Paris, ce n’était pas Le Havre; à mon tour je contai à Diélette mon histoire vraie.
– Eh bien! viens toujours à Paris, dit-elle, maman te payera ton voyage au Havre et nous irons te conduire.
J’essayai encore de lui faire comprendre combien il était difficile de vivre sur les grandes routes; comment manger? comment coucher?
– J’ai sept francs huit sous, dit-elle; ils nous serviront à manger; nous coucherons dehors; si tu es près de moi, je n’aurai pas peur.
Cette marque de confiance, en me rendant très fier, me décida tout à fait : au reste Diélette était une petite personne à laquelle on ne résistait pas, et elle avait une façon de vous regarder avec ses grands yeux bleus pleins de timidité et de hardiesse, de candeur et d’expérience, de douceur et de dureté, qui ne souffrait pas le refus de la contradiction.

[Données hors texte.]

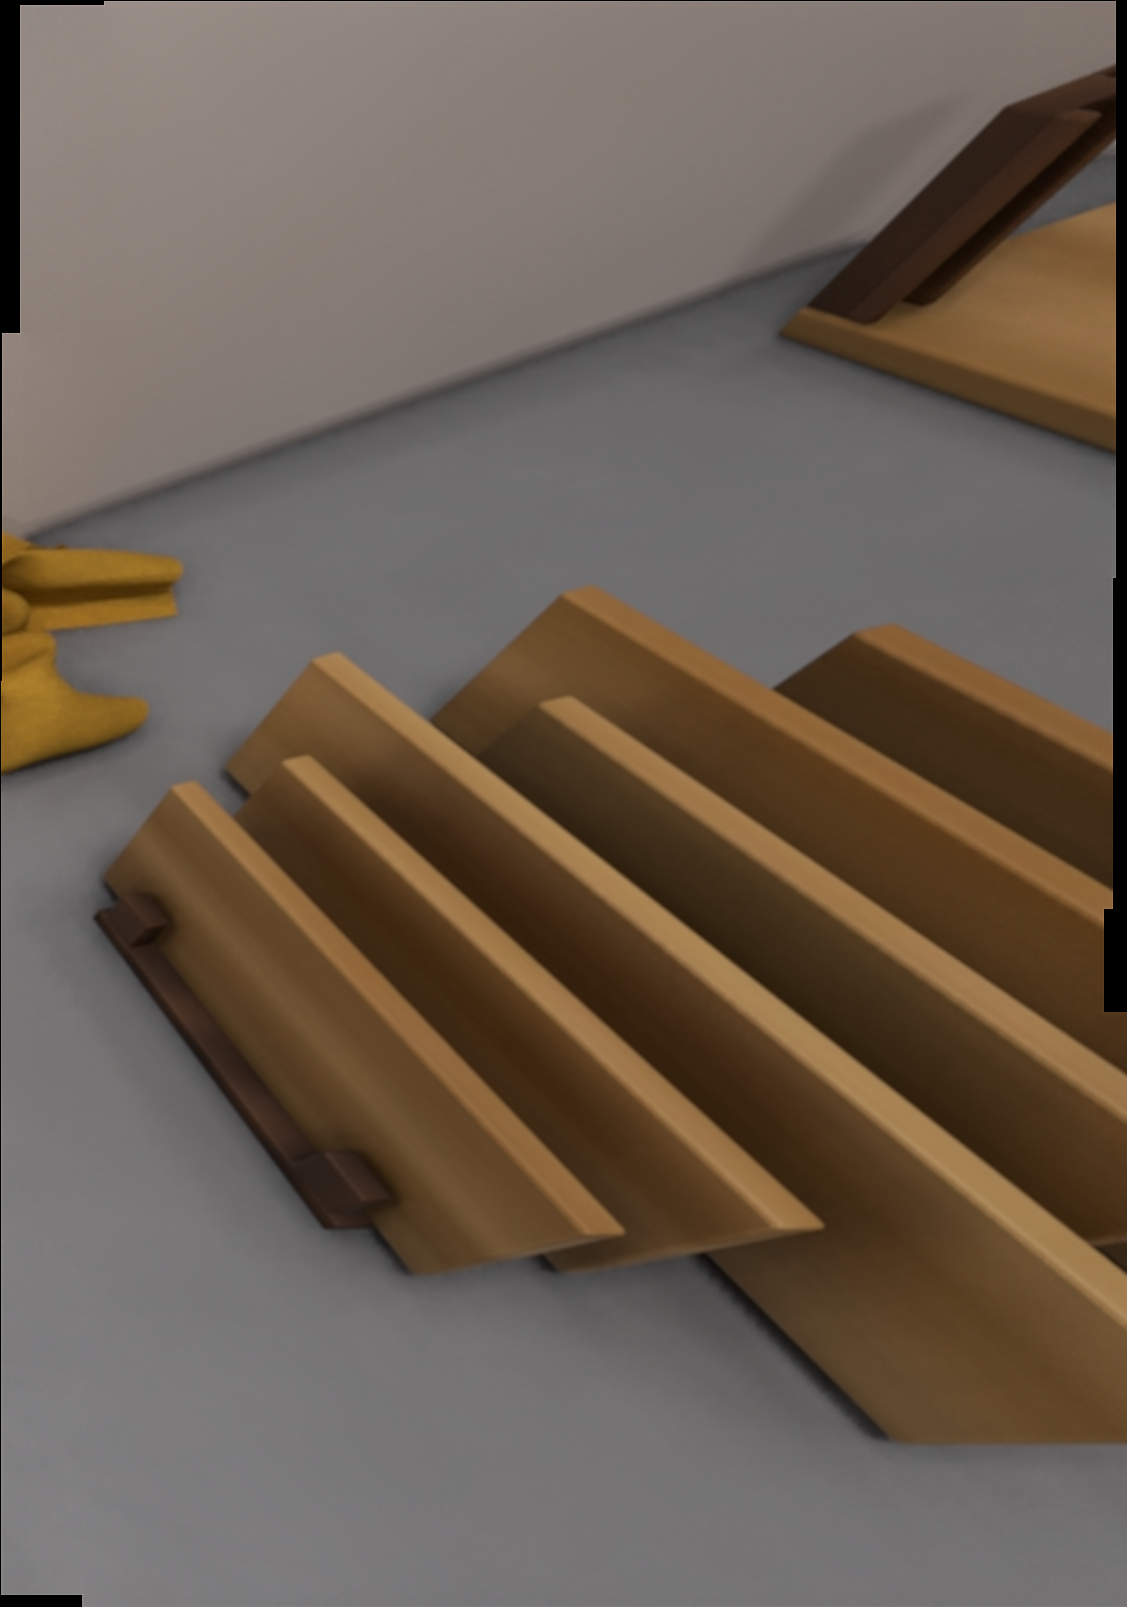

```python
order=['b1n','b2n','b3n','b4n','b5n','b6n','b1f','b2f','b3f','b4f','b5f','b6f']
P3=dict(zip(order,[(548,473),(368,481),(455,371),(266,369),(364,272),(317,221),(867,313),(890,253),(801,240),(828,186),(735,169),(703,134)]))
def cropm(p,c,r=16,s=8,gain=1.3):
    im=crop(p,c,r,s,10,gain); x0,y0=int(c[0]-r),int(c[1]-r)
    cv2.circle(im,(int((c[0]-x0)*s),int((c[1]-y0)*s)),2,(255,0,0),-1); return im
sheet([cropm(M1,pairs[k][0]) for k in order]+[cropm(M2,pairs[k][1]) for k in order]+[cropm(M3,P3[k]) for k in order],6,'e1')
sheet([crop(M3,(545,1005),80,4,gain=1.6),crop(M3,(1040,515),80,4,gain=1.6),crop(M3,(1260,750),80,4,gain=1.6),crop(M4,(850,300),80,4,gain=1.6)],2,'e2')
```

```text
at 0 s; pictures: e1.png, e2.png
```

Il fut donc décidé qu’à Orléans nous abandonnerions la caravane.
– Jusque-là, dit-elle, devant le monde je ne te parlerai pas; tu es trop bon enfant, tu te trahirais.
Je fis la grimace. Elle comprit que j’étais peu flatté de ce compliment.
– Donne-moi une poignée de main, dit-elle, c’est parce que tu es bon enfant que j’ai confiance en toi.